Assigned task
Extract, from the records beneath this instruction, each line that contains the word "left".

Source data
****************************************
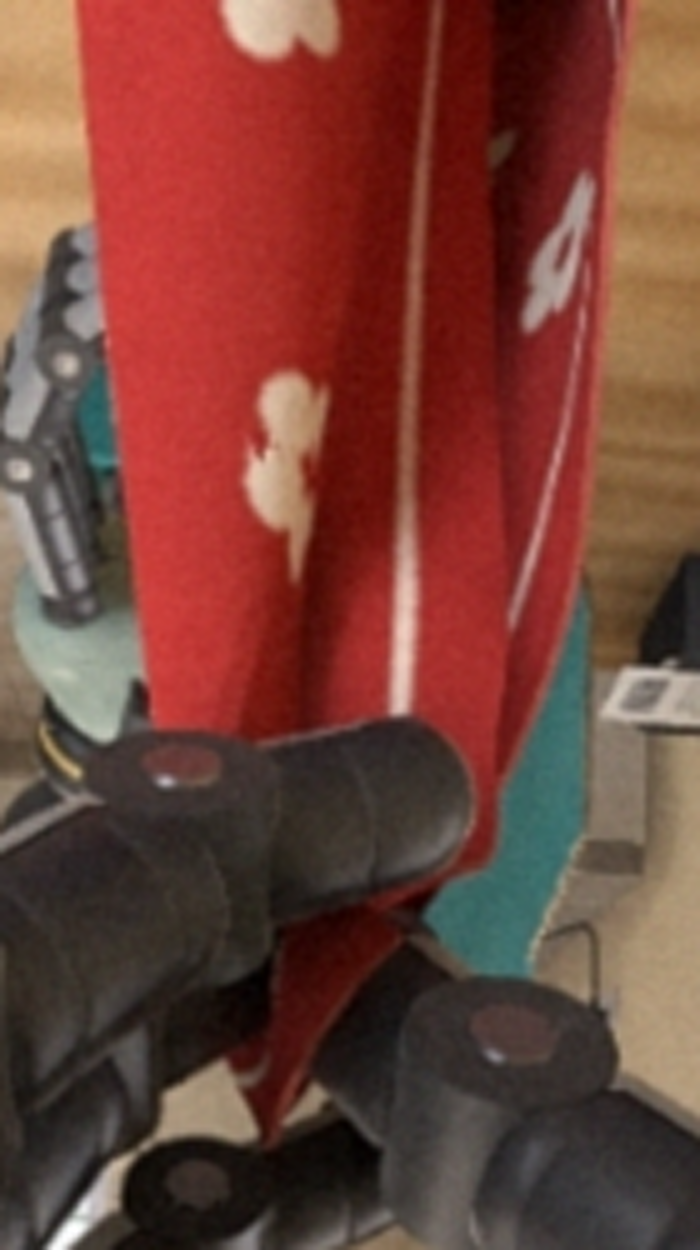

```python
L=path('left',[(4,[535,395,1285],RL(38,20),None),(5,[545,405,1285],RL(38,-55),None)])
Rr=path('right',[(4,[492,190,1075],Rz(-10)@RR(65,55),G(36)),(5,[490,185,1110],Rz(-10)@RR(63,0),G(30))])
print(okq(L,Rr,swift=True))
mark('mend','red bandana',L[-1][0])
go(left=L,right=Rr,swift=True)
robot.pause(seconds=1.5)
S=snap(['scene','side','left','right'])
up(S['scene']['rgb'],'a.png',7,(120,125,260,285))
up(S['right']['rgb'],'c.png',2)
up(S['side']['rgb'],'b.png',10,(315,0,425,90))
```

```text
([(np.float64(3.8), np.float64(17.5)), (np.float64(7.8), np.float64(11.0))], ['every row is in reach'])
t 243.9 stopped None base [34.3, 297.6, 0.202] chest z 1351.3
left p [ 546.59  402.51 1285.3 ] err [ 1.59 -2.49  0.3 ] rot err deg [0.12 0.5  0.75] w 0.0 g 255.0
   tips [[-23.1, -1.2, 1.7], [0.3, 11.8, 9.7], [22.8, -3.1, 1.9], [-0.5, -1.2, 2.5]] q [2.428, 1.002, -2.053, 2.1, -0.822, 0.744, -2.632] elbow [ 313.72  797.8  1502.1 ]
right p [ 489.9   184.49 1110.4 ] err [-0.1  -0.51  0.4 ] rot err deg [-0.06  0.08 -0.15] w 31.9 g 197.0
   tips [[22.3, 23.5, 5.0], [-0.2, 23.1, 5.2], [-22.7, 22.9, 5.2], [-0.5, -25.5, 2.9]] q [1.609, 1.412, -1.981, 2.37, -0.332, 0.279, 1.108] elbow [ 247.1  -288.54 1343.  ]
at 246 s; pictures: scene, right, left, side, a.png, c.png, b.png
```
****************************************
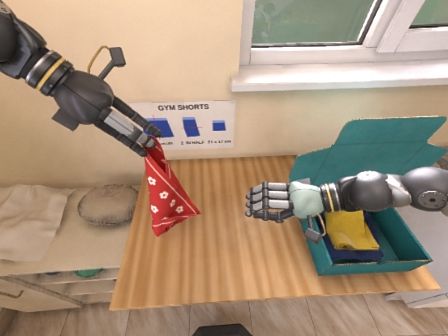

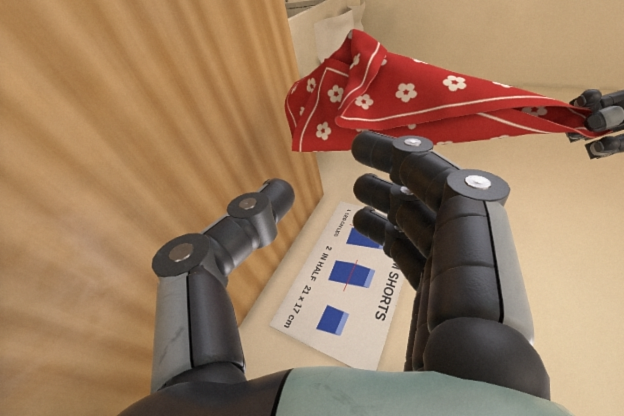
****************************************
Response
L=path('left',[(4,[535,395,1285],RL(38,20),None),(5,[545,405,1285],RL(38,-55),None)])
go(left=L,right=Rr,swift=True)
S=snap(['scene','side','left','right'])
left p [ 546.59  402.51 1285.3 ] err [ 1.59 -2.49  0.3 ] rot err deg [0.12 0.5  0.75] w 0.0 g 255.0
at 246 s; pictures: scene, right, left, side, a.png, c.png, b.png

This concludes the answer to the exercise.